Герман внезапно остановился. А куда он идет? Что ему нужно? Пойти домой, лечь в кровать, укрывшись потрепанным клопами и временем одеялом, и забыться в сладостном сне, который снова перенесет его на бал-маскарад, где Герман будет блистать и найдет успех решительно у всех гостей князя Демидова.
А что потом? Поутру он проснется и обнаружит, что ничего этого не произошло. Он вновь проснется на той же прогнившей кровати в крохотной каморке, где стены покрыты плесенью, а насекомые хозяйничают, словно у себя дома. Из богатого, сверкающего бала-маскарада моментально перенестись в эту пакость… Германа передернуло от этой мысли.

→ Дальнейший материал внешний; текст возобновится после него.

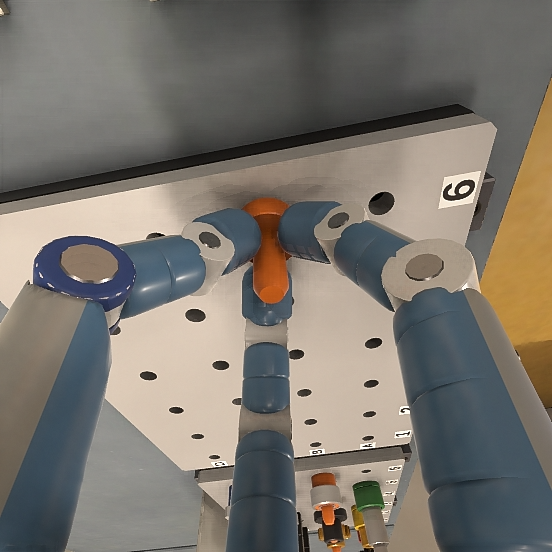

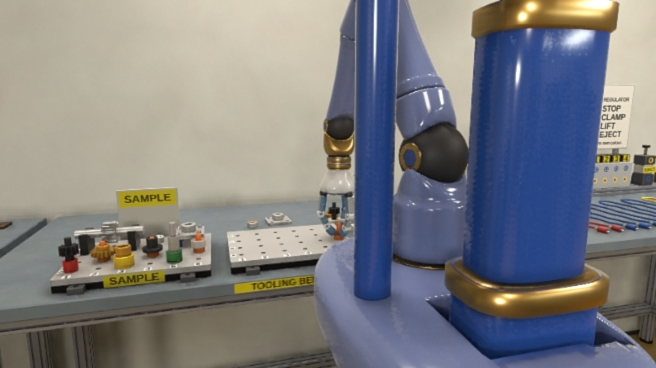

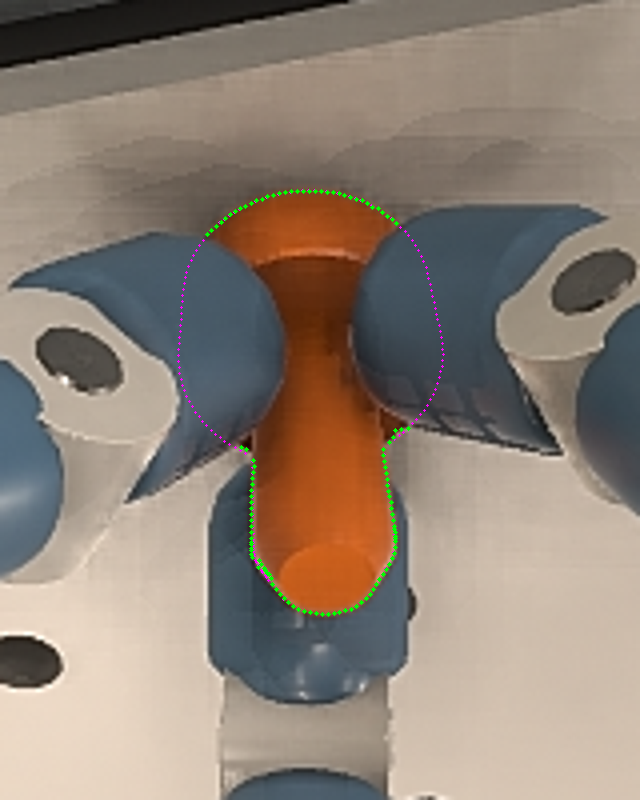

Он осмотрелся. Мимо него сновали какие-то люди, кучера погоняли лошадей на мостовой, бабы спешили непонятно куда… Кто все эти люди? Мещане. Герман, хоть сам и принадлежал к этому сословию, всегда относился к нему с презрением. В министерстве их называли «городские обыватели» — ведь они действительно были обычные, ленивые столичные обыватели, которых ничто не интересовало, которые ни к чему не стремились, которые не имели великой мечты и не могли мыслить о прекрасном.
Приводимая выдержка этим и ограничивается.